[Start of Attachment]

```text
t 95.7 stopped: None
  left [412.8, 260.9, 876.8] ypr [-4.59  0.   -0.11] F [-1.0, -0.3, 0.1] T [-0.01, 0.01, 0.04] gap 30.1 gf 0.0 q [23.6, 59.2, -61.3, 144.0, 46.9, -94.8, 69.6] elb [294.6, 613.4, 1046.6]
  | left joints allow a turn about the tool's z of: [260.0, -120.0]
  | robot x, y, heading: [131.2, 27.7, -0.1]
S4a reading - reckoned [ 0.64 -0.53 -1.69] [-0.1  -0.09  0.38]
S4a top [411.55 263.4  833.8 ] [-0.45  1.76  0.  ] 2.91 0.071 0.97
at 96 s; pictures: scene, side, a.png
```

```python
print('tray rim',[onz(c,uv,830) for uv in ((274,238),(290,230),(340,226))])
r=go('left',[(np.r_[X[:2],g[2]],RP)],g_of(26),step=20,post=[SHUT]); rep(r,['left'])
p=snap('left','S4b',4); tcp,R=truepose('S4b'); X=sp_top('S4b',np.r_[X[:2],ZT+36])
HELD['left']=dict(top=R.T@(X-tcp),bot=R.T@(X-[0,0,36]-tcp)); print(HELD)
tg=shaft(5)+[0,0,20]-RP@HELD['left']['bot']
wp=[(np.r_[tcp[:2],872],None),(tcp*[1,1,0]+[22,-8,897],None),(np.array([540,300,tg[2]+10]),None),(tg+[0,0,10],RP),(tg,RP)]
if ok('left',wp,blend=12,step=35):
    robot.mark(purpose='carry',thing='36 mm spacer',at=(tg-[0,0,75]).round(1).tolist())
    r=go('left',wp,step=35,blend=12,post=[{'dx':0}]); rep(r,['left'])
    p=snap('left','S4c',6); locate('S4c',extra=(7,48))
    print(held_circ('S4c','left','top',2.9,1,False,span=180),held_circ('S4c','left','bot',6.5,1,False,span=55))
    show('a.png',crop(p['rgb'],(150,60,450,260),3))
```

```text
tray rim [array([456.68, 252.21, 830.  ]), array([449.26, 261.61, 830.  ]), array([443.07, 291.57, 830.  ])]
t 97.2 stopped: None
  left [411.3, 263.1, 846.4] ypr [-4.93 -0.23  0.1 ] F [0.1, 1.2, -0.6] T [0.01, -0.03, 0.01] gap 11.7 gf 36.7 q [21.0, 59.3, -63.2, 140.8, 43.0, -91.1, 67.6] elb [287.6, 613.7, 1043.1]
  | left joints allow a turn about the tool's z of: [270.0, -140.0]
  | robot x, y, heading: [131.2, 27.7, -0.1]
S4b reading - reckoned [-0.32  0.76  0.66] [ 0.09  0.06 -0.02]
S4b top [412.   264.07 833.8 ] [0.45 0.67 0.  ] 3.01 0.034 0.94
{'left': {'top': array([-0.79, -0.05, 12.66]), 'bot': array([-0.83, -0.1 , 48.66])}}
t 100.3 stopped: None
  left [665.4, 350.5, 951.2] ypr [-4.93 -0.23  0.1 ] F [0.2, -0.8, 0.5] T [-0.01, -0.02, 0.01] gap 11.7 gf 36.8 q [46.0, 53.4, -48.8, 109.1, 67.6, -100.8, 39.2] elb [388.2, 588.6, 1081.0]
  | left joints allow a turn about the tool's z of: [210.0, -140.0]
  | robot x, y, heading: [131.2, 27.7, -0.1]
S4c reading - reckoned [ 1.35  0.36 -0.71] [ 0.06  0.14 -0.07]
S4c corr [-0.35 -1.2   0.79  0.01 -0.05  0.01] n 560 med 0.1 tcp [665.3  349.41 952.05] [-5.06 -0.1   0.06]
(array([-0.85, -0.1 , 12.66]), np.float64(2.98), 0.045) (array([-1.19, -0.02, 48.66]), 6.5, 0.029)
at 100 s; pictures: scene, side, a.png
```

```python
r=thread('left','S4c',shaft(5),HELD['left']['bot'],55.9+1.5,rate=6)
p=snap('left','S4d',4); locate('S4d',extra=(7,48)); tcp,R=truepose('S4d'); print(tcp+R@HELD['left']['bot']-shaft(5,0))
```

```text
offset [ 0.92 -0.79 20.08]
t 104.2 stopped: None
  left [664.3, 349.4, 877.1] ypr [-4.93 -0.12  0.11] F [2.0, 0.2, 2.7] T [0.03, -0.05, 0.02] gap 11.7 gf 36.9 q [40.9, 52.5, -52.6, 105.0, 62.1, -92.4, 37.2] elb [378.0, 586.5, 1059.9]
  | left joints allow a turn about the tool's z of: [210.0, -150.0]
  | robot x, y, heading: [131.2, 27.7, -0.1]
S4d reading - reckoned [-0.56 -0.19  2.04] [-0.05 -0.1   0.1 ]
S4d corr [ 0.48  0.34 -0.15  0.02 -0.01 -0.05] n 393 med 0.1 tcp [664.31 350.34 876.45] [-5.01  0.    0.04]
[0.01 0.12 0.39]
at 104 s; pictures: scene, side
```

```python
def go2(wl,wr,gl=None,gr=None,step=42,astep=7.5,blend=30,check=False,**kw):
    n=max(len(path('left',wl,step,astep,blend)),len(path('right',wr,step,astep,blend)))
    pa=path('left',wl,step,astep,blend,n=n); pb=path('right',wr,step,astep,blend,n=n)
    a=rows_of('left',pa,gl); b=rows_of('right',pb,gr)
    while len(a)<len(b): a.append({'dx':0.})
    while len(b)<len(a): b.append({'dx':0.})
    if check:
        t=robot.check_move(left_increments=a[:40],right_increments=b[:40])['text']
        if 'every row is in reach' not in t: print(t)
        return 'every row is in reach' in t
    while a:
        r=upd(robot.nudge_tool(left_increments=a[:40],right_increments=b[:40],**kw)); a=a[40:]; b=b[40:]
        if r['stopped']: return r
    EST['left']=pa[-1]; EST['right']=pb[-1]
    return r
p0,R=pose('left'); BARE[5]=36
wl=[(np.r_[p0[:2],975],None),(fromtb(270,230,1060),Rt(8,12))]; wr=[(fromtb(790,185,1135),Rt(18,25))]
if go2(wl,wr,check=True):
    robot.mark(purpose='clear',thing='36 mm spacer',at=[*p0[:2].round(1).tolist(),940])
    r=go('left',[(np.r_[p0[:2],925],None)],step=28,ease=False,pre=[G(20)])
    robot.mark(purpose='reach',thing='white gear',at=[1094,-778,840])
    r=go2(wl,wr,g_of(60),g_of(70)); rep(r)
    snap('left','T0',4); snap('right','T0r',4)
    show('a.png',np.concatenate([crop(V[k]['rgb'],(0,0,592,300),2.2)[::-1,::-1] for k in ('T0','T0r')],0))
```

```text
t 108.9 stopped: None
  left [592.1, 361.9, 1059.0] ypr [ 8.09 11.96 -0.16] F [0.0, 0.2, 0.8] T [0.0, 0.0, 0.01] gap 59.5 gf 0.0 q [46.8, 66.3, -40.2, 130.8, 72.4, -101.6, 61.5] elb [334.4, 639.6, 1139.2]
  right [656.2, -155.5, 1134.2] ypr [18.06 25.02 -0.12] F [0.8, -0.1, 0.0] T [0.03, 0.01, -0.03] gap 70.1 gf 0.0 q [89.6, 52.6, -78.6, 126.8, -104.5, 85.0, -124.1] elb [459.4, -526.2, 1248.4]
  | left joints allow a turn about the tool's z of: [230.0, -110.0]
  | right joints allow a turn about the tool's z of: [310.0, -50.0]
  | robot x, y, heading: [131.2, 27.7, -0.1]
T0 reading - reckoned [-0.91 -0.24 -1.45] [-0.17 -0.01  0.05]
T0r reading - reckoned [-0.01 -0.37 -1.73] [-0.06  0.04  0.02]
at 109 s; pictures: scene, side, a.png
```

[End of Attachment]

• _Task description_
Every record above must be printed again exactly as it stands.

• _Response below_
```text
t 95.7 stopped: None
  left [412.8, 260.9, 876.8] ypr [-4.59  0.   -0.11] F [-1.0, -0.3, 0.1] T [-0.01, 0.01, 0.04] gap 30.1 gf 0.0 q [23.6, 59.2, -61.3, 144.0, 46.9, -94.8, 69.6] elb [294.6, 613.4, 1046.6]
  | left joints allow a turn about the tool's z of: [260.0, -120.0]
  | robot x, y, heading: [131.2, 27.7, -0.1]
S4a reading - reckoned [ 0.64 -0.53 -1.69] [-0.1  -0.09  0.38]
S4a top [411.55 263.4  833.8 ] [-0.45  1.76  0.  ] 2.91 0.071 0.97
at 96 s; pictures: scene, side, a.png
```

```python
print('tray rim',[onz(c,uv,830) for uv in ((274,238),(290,230),(340,226))])
r=go('left',[(np.r_[X[:2],g[2]],RP)],g_of(26),step=20,post=[SHUT]); rep(r,['left'])
p=snap('left','S4b',4); tcp,R=truepose('S4b'); X=sp_top('S4b',np.r_[X[:2],ZT+36])
HELD['left']=dict(top=R.T@(X-tcp),bot=R.T@(X-[0,0,36]-tcp)); print(HELD)
tg=shaft(5)+[0,0,20]-RP@HELD['left']['bot']
wp=[(np.r_[tcp[:2],872],None),(tcp*[1,1,0]+[22,-8,897],None),(np.array([540,300,tg[2]+10]),None),(tg+[0,0,10],RP),(tg,RP)]
if ok('left',wp,blend=12,step=35):
    robot.mark(purpose='carry',thing='36 mm spacer',at=(tg-[0,0,75]).round(1).tolist())
    r=go('left',wp,step=35,blend=12,post=[{'dx':0}]); rep(r,['left'])
    p=snap('left','S4c',6); locate('S4c',extra=(7,48))
    print(held_circ('S4c','left','top',2.9,1,False,span=180),held_circ('S4c','left','bot',6.5,1,False,span=55))
    show('a.png',crop(p['rgb'],(150,60,450,260),3))
```

```text
tray rim [array([456.68, 252.21, 830.  ]), array([449.26, 261.61, 830.  ]), array([443.07, 291.57, 830.  ])]
t 97.2 stopped: None
  left [411.3, 263.1, 846.4] ypr [-4.93 -0.23  0.1 ] F [0.1, 1.2, -0.6] T [0.01, -0.03, 0.01] gap 11.7 gf 36.7 q [21.0, 59.3, -63.2, 140.8, 43.0, -91.1, 67.6] elb [287.6, 613.7, 1043.1]
  | left joints allow a turn about the tool's z of: [270.0, -140.0]
  | robot x, y, heading: [131.2, 27.7, -0.1]
S4b reading - reckoned [-0.32  0.76  0.66] [ 0.09  0.06 -0.02]
S4b top [412.   264.07 833.8 ] [0.45 0.67 0.  ] 3.01 0.034 0.94
{'left': {'top': array([-0.79, -0.05, 12.66]), 'bot': array([-0.83, -0.1 , 48.66])}}
t 100.3 stopped: None
  left [665.4, 350.5, 951.2] ypr [-4.93 -0.23  0.1 ] F [0.2, -0.8, 0.5] T [-0.01, -0.02, 0.01] gap 11.7 gf 36.8 q [46.0, 53.4, -48.8, 109.1, 67.6, -100.8, 39.2] elb [388.2, 588.6, 1081.0]
  | left joints allow a turn about the tool's z of: [210.0, -140.0]
  | robot x, y, heading: [131.2, 27.7, -0.1]
S4c reading - reckoned [ 1.35  0.36 -0.71] [ 0.06  0.14 -0.07]
S4c corr [-0.35 -1.2   0.79  0.01 -0.05  0.01] n 560 med 0.1 tcp [665.3  349.41 952.05] [-5.06 -0.1   0.06]
(array([-0.85, -0.1 , 12.66]), np.float64(2.98), 0.045) (array([-1.19, -0.02, 48.66]), 6.5, 0.029)
at 100 s; pictures: scene, side, a.png
```

```python
r=thread('left','S4c',shaft(5),HELD['left']['bot'],55.9+1.5,rate=6)
p=snap('left','S4d',4); locate('S4d',extra=(7,48)); tcp,R=truepose('S4d'); print(tcp+R@HELD['left']['bot']-shaft(5,0))
```

```text
offset [ 0.92 -0.79 20.08]
t 104.2 stopped: None
  left [664.3, 349.4, 877.1] ypr [-4.93 -0.12  0.11] F [2.0, 0.2, 2.7] T [0.03, -0.05, 0.02] gap 11.7 gf 36.9 q [40.9, 52.5, -52.6, 105.0, 62.1, -92.4, 37.2] elb [378.0, 586.5, 1059.9]
  | left joints allow a turn about the tool's z of: [210.0, -150.0]
  | robot x, y, heading: [131.2, 27.7, -0.1]
S4d reading - reckoned [-0.56 -0.19  2.04] [-0.05 -0.1   0.1 ]
S4d corr [ 0.48  0.34 -0.15  0.02 -0.01 -0.05] n 393 med 0.1 tcp [664.31 350.34 876.45] [-5.01  0.    0.04]
[0.01 0.12 0.39]
at 104 s; pictures: scene, side
```

```python
def go2(wl,wr,gl=None,gr=None,step=42,astep=7.5,blend=30,check=False,**kw):
    n=max(len(path('left',wl,step,astep,blend)),len(path('right',wr,step,astep,blend)))
    pa=path('left',wl,step,astep,blend,n=n); pb=path('right',wr,step,astep,blend,n=n)
    a=rows_of('left',pa,gl); b=rows_of('right',pb,gr)
    while len(a)<len(b): a.append({'dx':0.})
    while len(b)<len(a): b.append({'dx':0.})
    if check:
        t=robot.check_move(left_increments=a[:40],right_increments=b[:40])['text']
        if 'every row is in reach' not in t: print(t)
        return 'every row is in reach' in t
    while a:
        r=upd(robot.nudge_tool(left_increments=a[:40],right_increments=b[:40],**kw)); a=a[40:]; b=b[40:]
        if r['stopped']: return r
    EST['left']=pa[-1]; EST['right']=pb[-1]
    return r
p0,R=pose('left'); BARE[5]=36
wl=[(np.r_[p0[:2],975],None),(fromtb(270,230,1060),Rt(8,12))]; wr=[(fromtb(790,185,1135),Rt(18,25))]
if go2(wl,wr,check=True):
    robot.mark(purpose='clear',thing='36 mm spacer',at=[*p0[:2].round(1).tolist(),940])
    r=go('left',[(np.r_[p0[:2],925],None)],step=28,ease=False,pre=[G(20)])
    robot.mark(purpose='reach',thing='white gear',at=[1094,-778,840])
    r=go2(wl,wr,g_of(60),g_of(70)); rep(r)
    snap('left','T0',4); snap('right','T0r',4)
    show('a.png',np.concatenate([crop(V[k]['rgb'],(0,0,592,300),2.2)[::-1,::-1] for k in ('T0','T0r')],0))
```

```text
t 108.9 stopped: None
  left [592.1, 361.9, 1059.0] ypr [ 8.09 11.96 -0.16] F [0.0, 0.2, 0.8] T [0.0, 0.0, 0.01] gap 59.5 gf 0.0 q [46.8, 66.3, -40.2, 130.8, 72.4, -101.6, 61.5] elb [334.4, 639.6, 1139.2]
  right [656.2, -155.5, 1134.2] ypr [18.06 25.02 -0.12] F [0.8, -0.1, 0.0] T [0.03, 0.01, -0.03] gap 70.1 gf 0.0 q [89.6, 52.6, -78.6, 126.8, -104.5, 85.0, -124.1] elb [459.4, -526.2, 1248.4]
  | left joints allow a turn about the tool's z of: [230.0, -110.0]
  | right joints allow a turn about the tool's z of: [310.0, -50.0]
  | robot x, y, heading: [131.2, 27.7, -0.1]
T0 reading - reckoned [-0.91 -0.24 -1.45] [-0.17 -0.01  0.05]
T0r reading - reckoned [-0.01 -0.37 -1.73] [-0.06  0.04  0.02]
at 109 s; pictures: scene, side, a.png
```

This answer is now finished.